Thursday, 22 January 2015

SUBTLETIES, SHADOWS & SHADES...



I've lived in a lot of houses in my time.  By the age of 24 I was in our sixth house, which works out, on average, as four years per house.  But forget averages - I've only actually lived in a house for four years on two occasions, the other periods of tenancy ranging from as far apart as one and a half years to eleven years.

Anyone who's ever read Scots-born author KENNTETH GRAHAME's classic book The WIND In The WILLOWS will no doubt be familiar with the fifth chapter, DULCE DOMUM, which (roughly) means 'home sweet home'.  In this episode, MOLE, while out on a ramble with RATTY one Winter's day, picks up the scent of his old home, long forgotten and neglected since he unwittingly abandoned it in pursuit of adventure one fine Spring morning many months before.


The chapter relates how Mole re-acquaints himself with many dear and familiar possessions and memories, and reminds him (and us) of the value of having an anchorage - a place to return to - in life, no matter how far and wide one may roam in the meantime.  As the author writes (and as Mole thinks):  "...it was good to think he had this (Mole End) to come back to, this place which was all his own, these things which were so glad to see him again and could always be counted upon for the same simple welcome."

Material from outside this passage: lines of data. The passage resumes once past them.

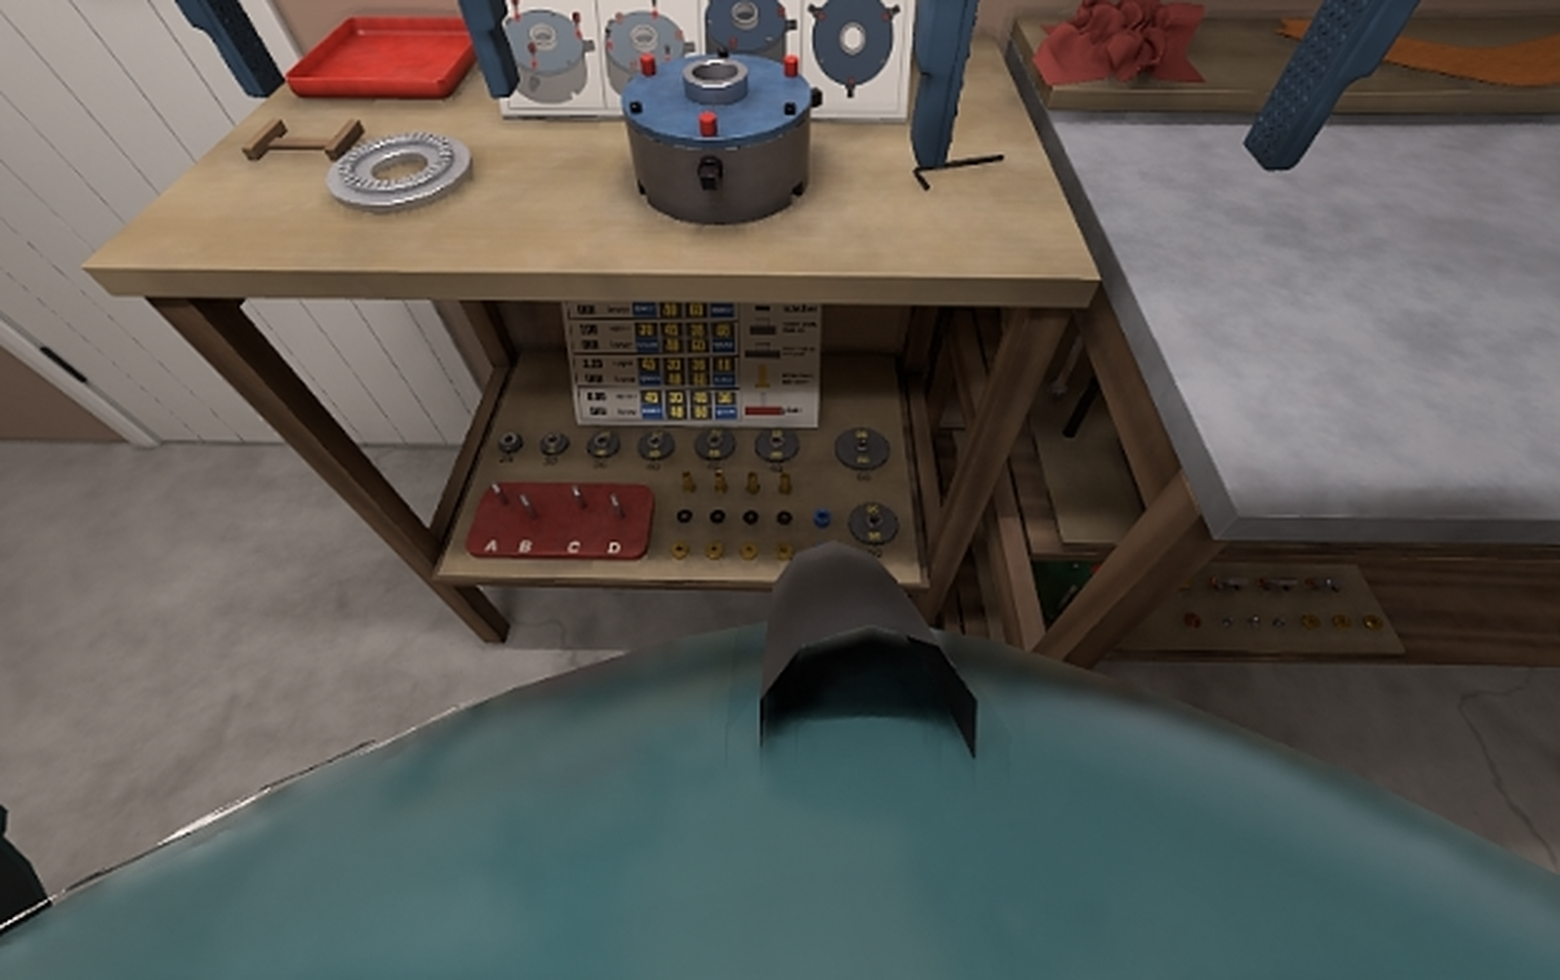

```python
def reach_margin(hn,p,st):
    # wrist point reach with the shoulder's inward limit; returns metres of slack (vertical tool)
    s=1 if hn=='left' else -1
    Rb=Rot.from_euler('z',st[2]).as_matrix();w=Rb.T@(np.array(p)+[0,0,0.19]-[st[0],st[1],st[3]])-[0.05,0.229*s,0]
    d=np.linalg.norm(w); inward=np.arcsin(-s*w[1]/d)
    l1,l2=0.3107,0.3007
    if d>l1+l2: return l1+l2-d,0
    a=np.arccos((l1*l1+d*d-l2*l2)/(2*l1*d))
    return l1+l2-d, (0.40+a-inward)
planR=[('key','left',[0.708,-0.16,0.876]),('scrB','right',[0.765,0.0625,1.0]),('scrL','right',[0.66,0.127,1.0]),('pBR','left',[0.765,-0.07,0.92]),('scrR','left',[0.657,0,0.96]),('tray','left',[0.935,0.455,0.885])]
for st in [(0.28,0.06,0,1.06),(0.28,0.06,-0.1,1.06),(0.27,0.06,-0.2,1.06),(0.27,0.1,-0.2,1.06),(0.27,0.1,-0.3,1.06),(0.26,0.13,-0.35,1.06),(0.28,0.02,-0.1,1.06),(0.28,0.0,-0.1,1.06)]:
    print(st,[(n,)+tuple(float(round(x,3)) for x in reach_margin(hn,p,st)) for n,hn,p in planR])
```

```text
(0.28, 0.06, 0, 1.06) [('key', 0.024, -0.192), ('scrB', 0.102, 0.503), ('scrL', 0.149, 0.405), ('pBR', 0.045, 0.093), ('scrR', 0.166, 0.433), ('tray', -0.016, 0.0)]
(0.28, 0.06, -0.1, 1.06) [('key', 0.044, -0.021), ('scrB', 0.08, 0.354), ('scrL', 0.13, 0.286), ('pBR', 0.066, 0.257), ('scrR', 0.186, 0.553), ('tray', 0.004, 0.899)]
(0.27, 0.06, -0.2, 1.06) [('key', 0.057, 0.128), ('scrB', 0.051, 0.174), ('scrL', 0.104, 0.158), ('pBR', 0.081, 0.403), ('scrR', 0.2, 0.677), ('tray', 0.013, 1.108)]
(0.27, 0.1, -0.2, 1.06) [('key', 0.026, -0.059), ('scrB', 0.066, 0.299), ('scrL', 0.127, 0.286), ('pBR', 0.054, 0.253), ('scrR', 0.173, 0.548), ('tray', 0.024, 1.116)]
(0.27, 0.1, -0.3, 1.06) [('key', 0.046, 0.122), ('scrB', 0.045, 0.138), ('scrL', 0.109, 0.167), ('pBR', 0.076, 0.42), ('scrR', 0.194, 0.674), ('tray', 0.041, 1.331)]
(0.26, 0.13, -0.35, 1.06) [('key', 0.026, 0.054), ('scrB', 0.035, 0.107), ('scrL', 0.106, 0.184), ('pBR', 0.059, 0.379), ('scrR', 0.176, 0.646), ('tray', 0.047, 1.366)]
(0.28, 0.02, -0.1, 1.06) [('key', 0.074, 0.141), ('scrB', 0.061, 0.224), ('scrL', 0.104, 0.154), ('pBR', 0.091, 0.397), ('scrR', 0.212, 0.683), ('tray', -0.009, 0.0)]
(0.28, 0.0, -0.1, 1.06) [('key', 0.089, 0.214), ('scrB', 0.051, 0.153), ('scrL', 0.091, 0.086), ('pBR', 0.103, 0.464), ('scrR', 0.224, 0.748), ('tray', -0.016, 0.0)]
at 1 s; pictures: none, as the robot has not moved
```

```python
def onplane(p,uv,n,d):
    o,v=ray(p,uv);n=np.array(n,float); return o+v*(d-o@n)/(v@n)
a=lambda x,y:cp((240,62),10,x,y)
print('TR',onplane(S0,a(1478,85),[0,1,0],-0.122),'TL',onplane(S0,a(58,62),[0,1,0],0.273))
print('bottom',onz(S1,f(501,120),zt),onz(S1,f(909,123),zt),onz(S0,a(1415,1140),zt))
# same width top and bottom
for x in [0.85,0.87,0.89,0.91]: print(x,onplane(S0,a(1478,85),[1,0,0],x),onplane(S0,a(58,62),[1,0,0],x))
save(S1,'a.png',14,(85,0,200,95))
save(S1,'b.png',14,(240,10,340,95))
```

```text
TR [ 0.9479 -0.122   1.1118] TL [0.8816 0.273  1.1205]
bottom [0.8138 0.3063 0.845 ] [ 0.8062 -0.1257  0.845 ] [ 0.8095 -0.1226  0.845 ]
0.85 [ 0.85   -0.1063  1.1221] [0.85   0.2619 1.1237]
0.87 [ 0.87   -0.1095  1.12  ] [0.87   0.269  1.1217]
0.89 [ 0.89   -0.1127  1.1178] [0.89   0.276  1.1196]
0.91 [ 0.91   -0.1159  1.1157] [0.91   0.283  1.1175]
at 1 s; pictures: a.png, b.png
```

Funny thing is, I feel that way about every house I've ever lived in.  If ever I'm walking along a street in which once resided, I almost find myself walking up the path to the front door and unconsciously putting my key in the lock.  If were lost enough in thought, it's no stretch of the imagination to envisage such a thing actually happening.  (One evening, while out walking our dog Tara, I was passing a previous home when she turned in at the stairs as though we still lived there.  I almost followed.  It's that kind of 'instinct' - or 'force of habit' that seems to dwell within me also.)

Or should I espy a former home lit up at night, I can 'see' (as though with x-ray eyesmy father, pipe in mouth, sat beside the fire, watching the TV or reading his paper;  I can also see my mother, darning socks or busy in the kitchen with domestic chores, or my brother in our bedroom listening to records or reading comics.  Furniture, ornaments, wallpaper - everything as it was.

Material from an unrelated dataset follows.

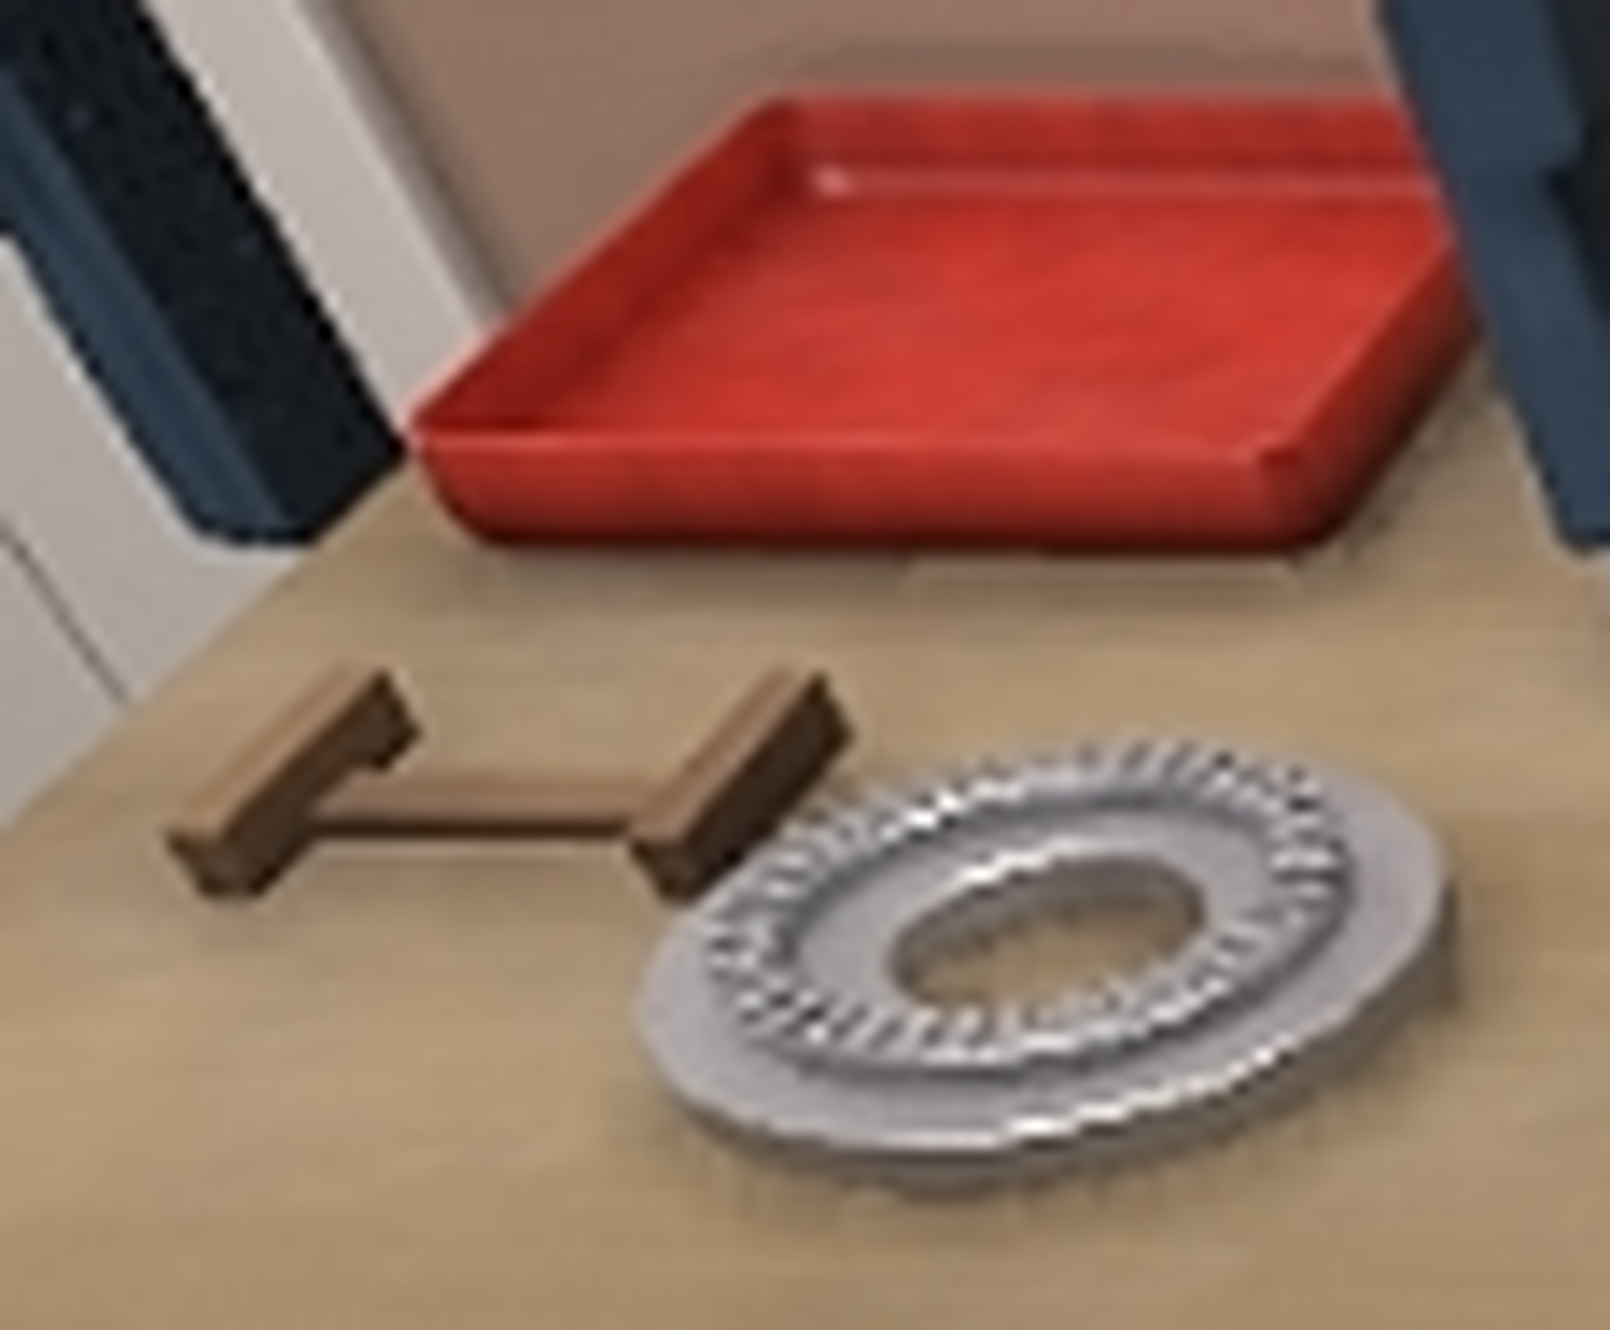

Each house beckons to me, summons me to obey its call to 'come on home', regardless of however many years have elapsed since I actually lived there, almost as if I'd only just popped out to the shops or to visit a pal mere moments before - with such clarity that the intervening years since we vacated whichever house seem like only a dream that never really happened.

Even more bizarre is when I seem to see a younger version of myself beyond the gleam which radiates from behind the curtained windows, engrossed in some book, or sat at the dining-room table, doodling or building an AIRFIX kit.  On occasions such as this, it can be disconcerting to suddenly have the moment disrupted by the intrusion of a stranger looking out of the window, or entering or exiting through the front door.


Then, just like Mole and his chum Ratty as they stand mesmerised by a lit-up window, the bitter winds of reality catch the back of my neck and return me to the present - though usually unwillingly, and not without a strange, sad sense of loss and longing.

The past continually calls to me, but never more so than when I revisit the scenes of my youth, where shades of my younger self and family, and friends long departed to either the other side of the veil or the globe, yet inhabit these enchanted places from so many years ago.

If ghosts do exist, I wouldn't be surprised to find that they aren't only ghosts of the dead, but also of the living from an earlier time.  That would perhaps explain why the shadows of yesterday dance forever before me.